Greece

Corfu

Synagogue of Corfou © Jean Housen – Wikimedia Commons

In the late twelfth century, Jewish traveler Benjamin de Tudela encountered a lone Jew on Corfu. Three centuries later, however, Jews had become so numerous here that the Venetians, then in control of this much-coveted, strategically important Adriatic island, had them confined to ghettos.

A local Christian legend, which, strangely, spoke of Judas as a native of Corfu, made Jewish life here even more unpleasant.

The expulsion of Jews from Spain, however, led Sephardic colonies to to settle on Corfu or on the six other Ionian Islands. Thanks to prevailing revolutionary ideals, French domination from 1807 to 1815 offered Corfu’s Jews equal rights, which did not please the Orthodox Christian and Catholic majority.
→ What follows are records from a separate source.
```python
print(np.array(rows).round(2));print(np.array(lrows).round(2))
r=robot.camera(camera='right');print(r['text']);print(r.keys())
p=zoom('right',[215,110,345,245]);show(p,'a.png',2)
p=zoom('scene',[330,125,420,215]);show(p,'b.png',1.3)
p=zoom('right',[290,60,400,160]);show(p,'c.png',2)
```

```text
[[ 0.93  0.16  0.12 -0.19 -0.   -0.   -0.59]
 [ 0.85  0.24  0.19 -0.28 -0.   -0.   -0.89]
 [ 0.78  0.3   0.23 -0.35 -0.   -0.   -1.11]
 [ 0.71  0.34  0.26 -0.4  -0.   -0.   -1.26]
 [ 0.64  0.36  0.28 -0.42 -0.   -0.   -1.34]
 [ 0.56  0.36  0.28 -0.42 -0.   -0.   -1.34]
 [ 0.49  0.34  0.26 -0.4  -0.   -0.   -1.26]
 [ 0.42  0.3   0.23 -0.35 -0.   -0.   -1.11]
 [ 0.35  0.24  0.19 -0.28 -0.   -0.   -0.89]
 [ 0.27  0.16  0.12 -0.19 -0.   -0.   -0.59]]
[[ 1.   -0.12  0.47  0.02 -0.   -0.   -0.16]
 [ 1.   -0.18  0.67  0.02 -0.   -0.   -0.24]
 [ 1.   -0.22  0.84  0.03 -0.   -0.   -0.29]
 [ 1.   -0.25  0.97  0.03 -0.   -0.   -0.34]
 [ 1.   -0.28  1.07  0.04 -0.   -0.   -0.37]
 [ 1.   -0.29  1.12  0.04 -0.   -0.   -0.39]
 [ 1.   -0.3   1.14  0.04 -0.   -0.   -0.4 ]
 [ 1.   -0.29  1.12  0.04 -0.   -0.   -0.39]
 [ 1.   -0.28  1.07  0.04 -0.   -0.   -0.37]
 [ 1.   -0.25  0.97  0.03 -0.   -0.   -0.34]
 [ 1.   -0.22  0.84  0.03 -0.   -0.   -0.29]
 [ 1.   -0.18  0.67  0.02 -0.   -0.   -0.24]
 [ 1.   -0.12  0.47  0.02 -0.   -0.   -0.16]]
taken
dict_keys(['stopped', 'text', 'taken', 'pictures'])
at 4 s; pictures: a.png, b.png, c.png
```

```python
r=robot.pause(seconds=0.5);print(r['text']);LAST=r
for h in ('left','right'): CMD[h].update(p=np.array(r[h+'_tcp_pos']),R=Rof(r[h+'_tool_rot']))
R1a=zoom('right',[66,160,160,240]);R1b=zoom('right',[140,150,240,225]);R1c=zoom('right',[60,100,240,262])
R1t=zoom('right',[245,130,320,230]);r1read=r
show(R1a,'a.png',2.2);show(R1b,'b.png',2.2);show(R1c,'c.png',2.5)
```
When Corfu and the Ionian Islands were placed under England’s protection following the Congress of Vienna, the fate of the 4000 Jews here rapidly worsened, due to a series of discriminatory measures including the suppression of their right to vote.

 

Jewish cemetery of Corfu. Photo by Nikodem Nikoji – Wikipedia

The islands’ reattachment to Greece in 1864 meant a return to civil equality for the Jews, but also recurrent flare-ups of anti-Semitism. In 1891, a pogrom broke out after accusations of ritualistic crimes. An exodus of Jewish families ensued, including that of Albert Cohen, one of the most important Sephardic writers of the twentieth century.

On the eve of the Second World War, the Jewish community of Corfu consisted of only 2000 members. According to historian Mark Mazower, however, the Wehrmacht territorial commander made several attempts to stop their deportation, an extremely rare occurrence. On 9 June 1944, the order was finally given to deport them, to the overt satisfaction of the collaborationist authorities. The attitude of prominent civic and religious citizens was quite the opposite on the neighboring island of Zákinthos, where Jews were both protected and permitted to hide on the mountain-side. Only about sixty Jews remain in Corfu today.

Ghetto, Corfu

Of the four synagogues if Corfu’s old ghetto, only the  Scuola Greca (Greek Temple) survived the Second World War. In Venetian style, it dates back to the seventeenth century. The prayer room is located on the second floor, with a section for women on the mezzanine. Made out of wood with a Corinthian colonnade, the tevah and aron kodesh face each other to the west and east.

The Jewish quarter, the old Venetian “ghetto” that is still called Evraiki in Greek today, stretched across the southeast section of the city, near the Venetian fortifications. It was criss-crossed with alleyways lined with faded, multistoried houses, as in Venice. The ghetto lost its urban unity due to bombardments during the Second World War.

It can be walked through starting from the Porta Réale, heading toward Solomou, Palaiologou, and Velissariou streets. Columns from a synagogue destroyed during the war were rediscovered in the early 1990s at 74 Palaiologou Street.